Re: [IndexedDB] Compound and multiple keys

> On 3/9/2011 09:45:51 Shawn Wilsher wrote:
> 
> That makes sense since the original proposal was heavily based on BDB. 
> It's shifted a bit as we have made tweaks to improve it for the web.
> 
> Cheers
> 
> Shawn

I agree. If I may add my two cents worth: one thing that IDB has not yet learned from BDB is statelessness. At the moment IDB requires a bit of application state to be mixed up in IDB (i.e. by predefining indexes as opposed to allowing the application to specify indexes to be modified when putting or deleting objects). So it's not a pure data+indexes store, it's actually a data+indexes+application state store.

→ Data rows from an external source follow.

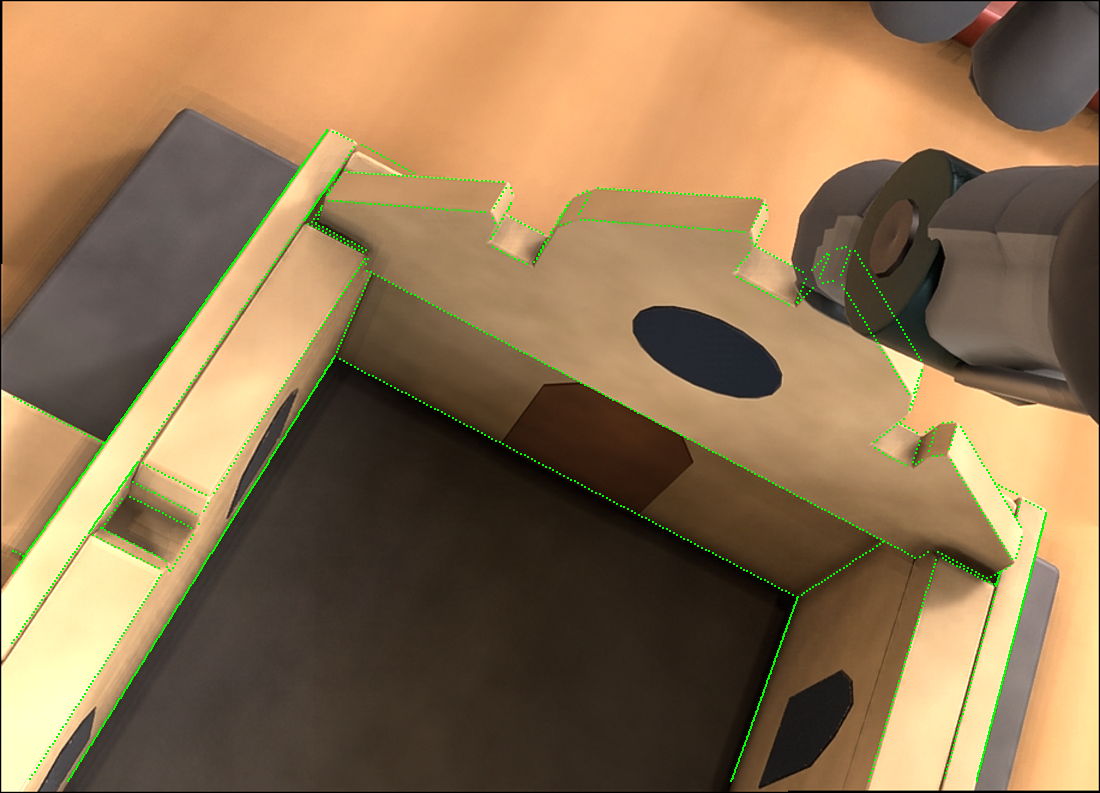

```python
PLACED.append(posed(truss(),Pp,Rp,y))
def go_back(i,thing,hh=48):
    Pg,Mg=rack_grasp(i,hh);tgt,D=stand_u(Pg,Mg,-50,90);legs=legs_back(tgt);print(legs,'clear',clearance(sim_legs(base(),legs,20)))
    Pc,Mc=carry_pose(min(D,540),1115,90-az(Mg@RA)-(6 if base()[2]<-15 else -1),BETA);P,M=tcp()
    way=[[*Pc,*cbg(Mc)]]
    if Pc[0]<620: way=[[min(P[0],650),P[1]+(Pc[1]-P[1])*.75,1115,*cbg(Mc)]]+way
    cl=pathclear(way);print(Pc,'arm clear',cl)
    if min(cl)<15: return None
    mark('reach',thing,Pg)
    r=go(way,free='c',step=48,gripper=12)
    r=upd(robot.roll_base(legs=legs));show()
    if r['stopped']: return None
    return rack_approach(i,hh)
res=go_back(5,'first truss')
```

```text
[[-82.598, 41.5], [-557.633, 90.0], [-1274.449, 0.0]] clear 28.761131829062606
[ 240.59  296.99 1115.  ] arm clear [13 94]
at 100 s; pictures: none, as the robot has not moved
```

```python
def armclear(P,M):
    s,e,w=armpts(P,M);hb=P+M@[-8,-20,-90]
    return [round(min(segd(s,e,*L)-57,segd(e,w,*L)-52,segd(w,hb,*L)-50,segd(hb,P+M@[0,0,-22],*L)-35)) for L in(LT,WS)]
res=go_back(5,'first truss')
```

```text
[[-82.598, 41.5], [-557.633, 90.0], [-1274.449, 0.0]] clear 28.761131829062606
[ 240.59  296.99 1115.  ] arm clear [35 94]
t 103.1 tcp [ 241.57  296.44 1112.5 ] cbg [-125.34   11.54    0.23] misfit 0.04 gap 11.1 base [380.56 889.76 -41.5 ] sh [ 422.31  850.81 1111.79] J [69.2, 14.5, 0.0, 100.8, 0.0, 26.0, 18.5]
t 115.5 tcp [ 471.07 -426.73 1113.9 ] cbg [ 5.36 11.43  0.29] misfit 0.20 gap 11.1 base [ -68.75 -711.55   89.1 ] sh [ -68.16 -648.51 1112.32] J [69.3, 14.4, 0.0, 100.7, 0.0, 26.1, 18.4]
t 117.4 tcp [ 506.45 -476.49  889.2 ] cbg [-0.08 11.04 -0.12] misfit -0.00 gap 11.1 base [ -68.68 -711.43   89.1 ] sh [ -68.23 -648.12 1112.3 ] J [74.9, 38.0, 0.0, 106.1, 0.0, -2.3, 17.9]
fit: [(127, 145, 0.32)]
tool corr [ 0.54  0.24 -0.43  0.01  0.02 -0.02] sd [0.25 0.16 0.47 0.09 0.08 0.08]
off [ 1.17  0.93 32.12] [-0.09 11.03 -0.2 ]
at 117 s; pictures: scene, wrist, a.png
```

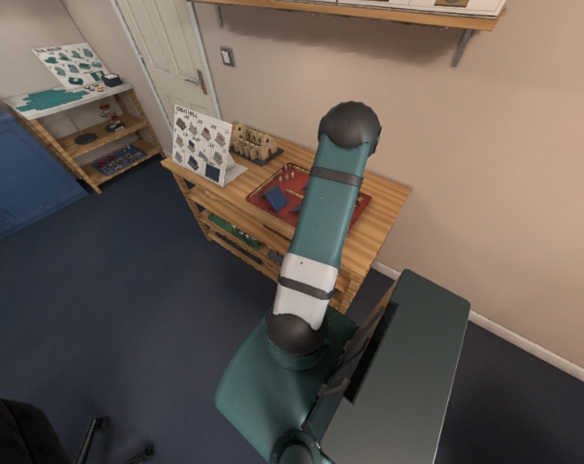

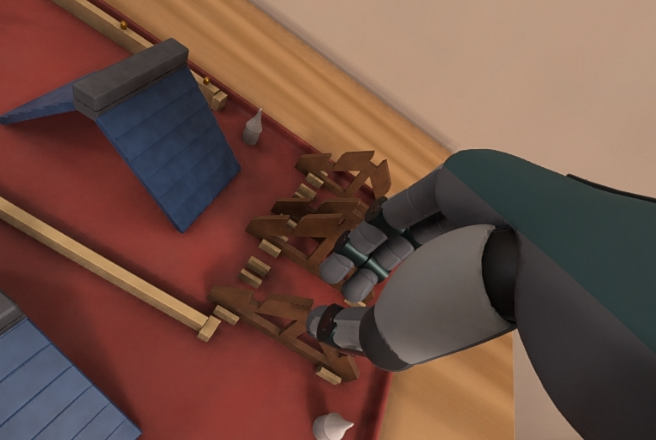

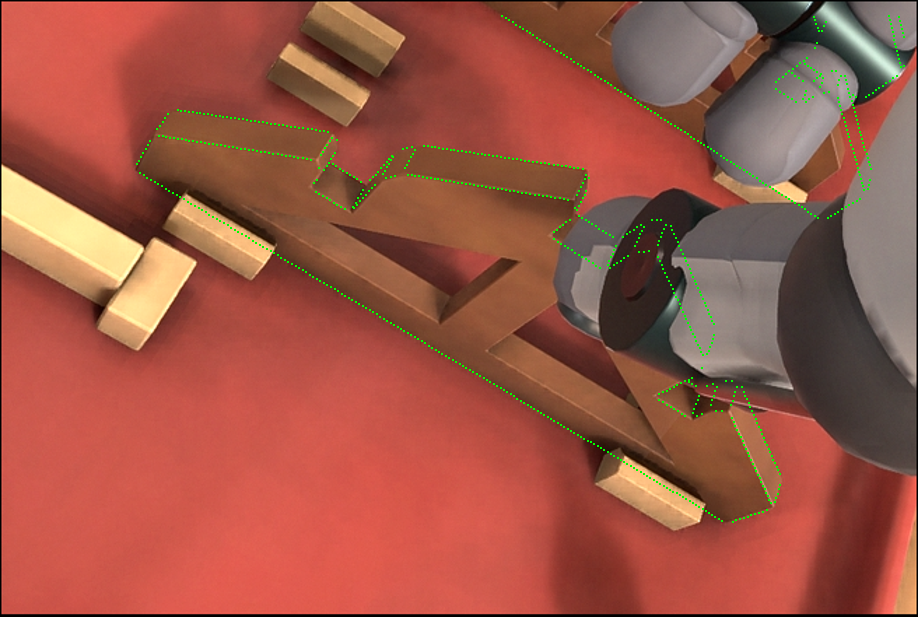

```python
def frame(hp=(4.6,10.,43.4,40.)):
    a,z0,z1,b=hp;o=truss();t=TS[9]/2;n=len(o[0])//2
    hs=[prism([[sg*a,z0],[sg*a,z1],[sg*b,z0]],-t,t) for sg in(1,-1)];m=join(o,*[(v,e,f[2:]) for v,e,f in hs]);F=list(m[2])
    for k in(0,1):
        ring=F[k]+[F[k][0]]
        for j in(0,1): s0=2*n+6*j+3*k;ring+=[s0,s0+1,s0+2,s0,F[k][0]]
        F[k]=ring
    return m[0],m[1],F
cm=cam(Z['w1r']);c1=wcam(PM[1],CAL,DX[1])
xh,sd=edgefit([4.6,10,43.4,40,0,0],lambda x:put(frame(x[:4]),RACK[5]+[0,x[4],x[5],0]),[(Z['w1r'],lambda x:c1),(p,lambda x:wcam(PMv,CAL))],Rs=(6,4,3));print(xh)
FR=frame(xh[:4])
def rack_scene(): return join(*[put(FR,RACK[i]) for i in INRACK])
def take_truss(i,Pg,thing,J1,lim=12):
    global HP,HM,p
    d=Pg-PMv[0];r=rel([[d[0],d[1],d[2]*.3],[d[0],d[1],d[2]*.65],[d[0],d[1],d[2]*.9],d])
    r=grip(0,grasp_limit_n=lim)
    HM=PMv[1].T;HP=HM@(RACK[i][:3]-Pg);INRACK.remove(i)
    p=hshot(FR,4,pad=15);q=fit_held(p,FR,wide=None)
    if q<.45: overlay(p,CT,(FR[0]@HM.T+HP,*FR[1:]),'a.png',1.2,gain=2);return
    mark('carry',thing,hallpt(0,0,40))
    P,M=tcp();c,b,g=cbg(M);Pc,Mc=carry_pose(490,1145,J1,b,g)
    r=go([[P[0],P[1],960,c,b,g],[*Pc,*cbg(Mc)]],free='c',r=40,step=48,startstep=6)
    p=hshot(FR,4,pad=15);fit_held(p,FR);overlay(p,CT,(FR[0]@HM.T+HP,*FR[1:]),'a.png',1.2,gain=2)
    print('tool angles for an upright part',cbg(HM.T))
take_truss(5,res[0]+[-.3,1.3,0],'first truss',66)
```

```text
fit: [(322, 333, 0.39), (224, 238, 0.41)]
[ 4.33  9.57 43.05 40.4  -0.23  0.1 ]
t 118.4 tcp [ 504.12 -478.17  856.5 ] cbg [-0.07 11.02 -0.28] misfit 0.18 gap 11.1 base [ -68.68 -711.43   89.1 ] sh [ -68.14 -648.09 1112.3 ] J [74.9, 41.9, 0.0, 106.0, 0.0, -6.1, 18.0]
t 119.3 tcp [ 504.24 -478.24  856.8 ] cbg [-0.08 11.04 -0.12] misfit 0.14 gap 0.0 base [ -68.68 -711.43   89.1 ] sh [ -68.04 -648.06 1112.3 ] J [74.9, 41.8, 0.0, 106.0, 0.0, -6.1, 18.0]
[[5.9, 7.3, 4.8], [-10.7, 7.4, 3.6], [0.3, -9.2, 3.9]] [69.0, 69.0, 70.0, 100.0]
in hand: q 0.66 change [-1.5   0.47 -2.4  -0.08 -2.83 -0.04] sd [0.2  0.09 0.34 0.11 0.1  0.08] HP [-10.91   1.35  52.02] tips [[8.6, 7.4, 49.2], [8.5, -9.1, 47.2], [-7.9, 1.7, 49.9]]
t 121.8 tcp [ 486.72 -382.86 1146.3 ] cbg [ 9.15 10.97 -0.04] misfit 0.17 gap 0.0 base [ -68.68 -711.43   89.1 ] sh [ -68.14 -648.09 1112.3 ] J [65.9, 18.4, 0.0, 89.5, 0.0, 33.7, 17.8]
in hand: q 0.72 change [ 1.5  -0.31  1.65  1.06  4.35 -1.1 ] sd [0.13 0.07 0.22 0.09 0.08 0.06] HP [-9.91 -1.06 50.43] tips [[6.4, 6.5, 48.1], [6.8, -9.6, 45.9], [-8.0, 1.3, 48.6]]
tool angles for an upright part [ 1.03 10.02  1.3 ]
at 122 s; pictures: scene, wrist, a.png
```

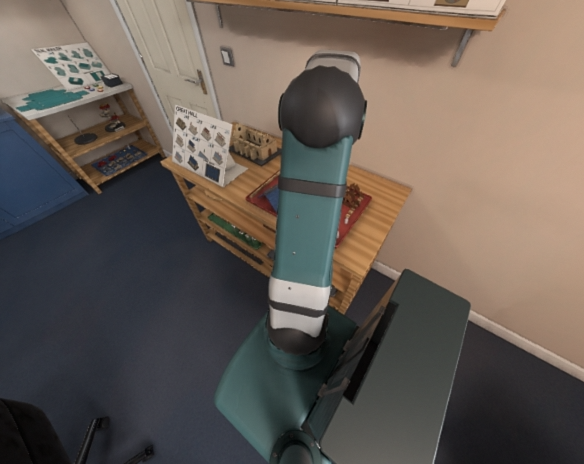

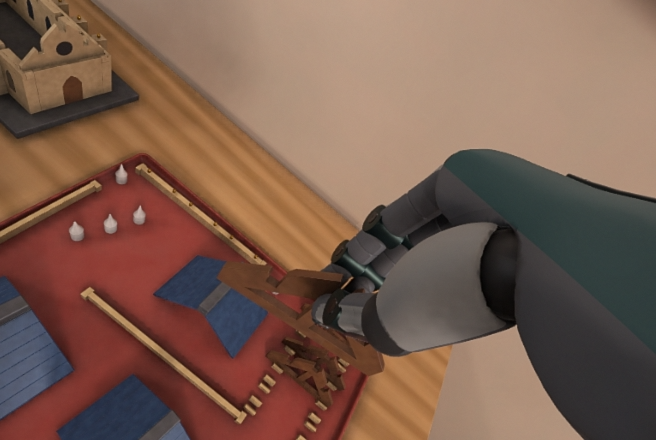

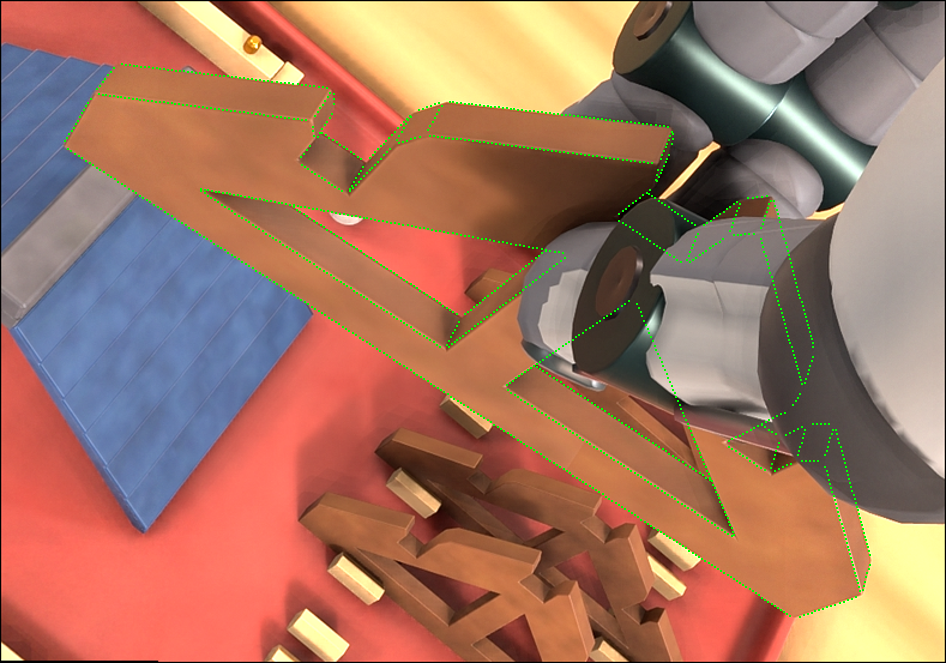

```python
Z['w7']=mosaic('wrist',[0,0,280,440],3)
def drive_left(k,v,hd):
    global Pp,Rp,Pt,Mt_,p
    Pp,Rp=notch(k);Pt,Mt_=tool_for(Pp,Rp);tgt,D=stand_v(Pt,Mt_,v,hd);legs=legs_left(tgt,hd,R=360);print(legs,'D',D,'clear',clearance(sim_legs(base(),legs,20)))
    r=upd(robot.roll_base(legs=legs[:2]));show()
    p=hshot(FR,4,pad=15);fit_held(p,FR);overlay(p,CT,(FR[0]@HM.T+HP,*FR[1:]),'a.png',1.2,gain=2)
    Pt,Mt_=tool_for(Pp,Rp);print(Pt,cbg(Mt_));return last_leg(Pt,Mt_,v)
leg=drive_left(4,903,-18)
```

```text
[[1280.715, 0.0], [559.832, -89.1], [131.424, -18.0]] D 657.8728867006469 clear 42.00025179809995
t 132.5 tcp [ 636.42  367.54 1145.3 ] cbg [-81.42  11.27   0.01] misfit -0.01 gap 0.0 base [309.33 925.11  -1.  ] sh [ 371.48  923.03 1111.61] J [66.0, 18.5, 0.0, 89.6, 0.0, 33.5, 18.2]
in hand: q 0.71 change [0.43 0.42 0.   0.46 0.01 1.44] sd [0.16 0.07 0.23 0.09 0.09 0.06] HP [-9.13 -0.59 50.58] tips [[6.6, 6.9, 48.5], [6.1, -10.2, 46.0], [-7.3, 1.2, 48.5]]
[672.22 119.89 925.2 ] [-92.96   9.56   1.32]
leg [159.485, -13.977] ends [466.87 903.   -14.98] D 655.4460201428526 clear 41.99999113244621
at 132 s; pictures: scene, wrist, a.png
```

This is making IDB more complex than it needs to be and is making the IDB interface less powerful (things like compound keys etc. would already be possible if IDB were stateless). For instance, if IDB is to store application state, then the spec needs to define what happens when the application state changes. If IDB were stateless, this would not be necessary. After the web having had no options for offline storage for so many years, it is probably safe to say that web applications do not need help with things like migrations, pre-defined schemas or anything fancy or "helpful" like that, they just need a pure data+indexes solution (but they need this to be comprehensive: at least set operations supported on indexes, and indexes defined by the application when putting or deleting objects and NOT before). In my honest opinion, IDB is not yet there and from the discussions does not seem to be headed in that direction. It's trying to make unnecessary things easy when it really needs to be just a powerful low-level data store with first-class indexing. I'm not sure how many users of IDB are actively involved in this discussion, but after spending hours on it over the past few months, and having built databases over LocalStorage and WebSQL, as a real-world user, may I ask that these concerns begin to be addressed?